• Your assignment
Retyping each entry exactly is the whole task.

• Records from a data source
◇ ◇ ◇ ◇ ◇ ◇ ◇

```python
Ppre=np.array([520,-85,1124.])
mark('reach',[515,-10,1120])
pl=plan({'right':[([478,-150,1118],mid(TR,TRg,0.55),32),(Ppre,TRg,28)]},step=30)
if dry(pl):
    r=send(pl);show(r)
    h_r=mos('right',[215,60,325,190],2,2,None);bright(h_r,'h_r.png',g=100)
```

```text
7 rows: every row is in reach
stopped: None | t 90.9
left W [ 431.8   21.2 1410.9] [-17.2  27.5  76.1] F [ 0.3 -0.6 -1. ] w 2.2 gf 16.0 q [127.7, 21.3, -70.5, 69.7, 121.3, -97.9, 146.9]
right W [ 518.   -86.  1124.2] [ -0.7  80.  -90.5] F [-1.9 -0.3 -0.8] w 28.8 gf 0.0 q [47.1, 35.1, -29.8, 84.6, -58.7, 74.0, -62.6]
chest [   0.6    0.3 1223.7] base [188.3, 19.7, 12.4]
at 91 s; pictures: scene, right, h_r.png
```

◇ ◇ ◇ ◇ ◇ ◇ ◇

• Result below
```python
Ppre=np.array([520,-85,1124.])
mark('reach',[515,-10,1120])
pl=plan({'right':[([478,-150,1118],mid(TR,TRg,0.55),32),(Ppre,TRg,28)]},step=30)
if dry(pl):
    r=send(pl);show(r)
    h_r=mos('right',[215,60,325,190],2,2,None);bright(h_r,'h_r.png',g=100)
```

```text
7 rows: every row is in reach
stopped: None | t 90.9
left W [ 431.8   21.2 1410.9] [-17.2  27.5  76.1] F [ 0.3 -0.6 -1. ] w 2.2 gf 16.0 q [127.7, 21.3, -70.5, 69.7, 121.3, -97.9, 146.9]
right W [ 518.   -86.  1124.2] [ -0.7  80.  -90.5] F [-1.9 -0.3 -0.8] w 28.8 gf 0.0 q [47.1, 35.1, -29.8, 84.6, -58.7, 74.0, -62.6]
chest [   0.6    0.3 1223.7] base [188.3, 19.7, 12.4]
at 91 s; pictures: scene, right, h_r.png
```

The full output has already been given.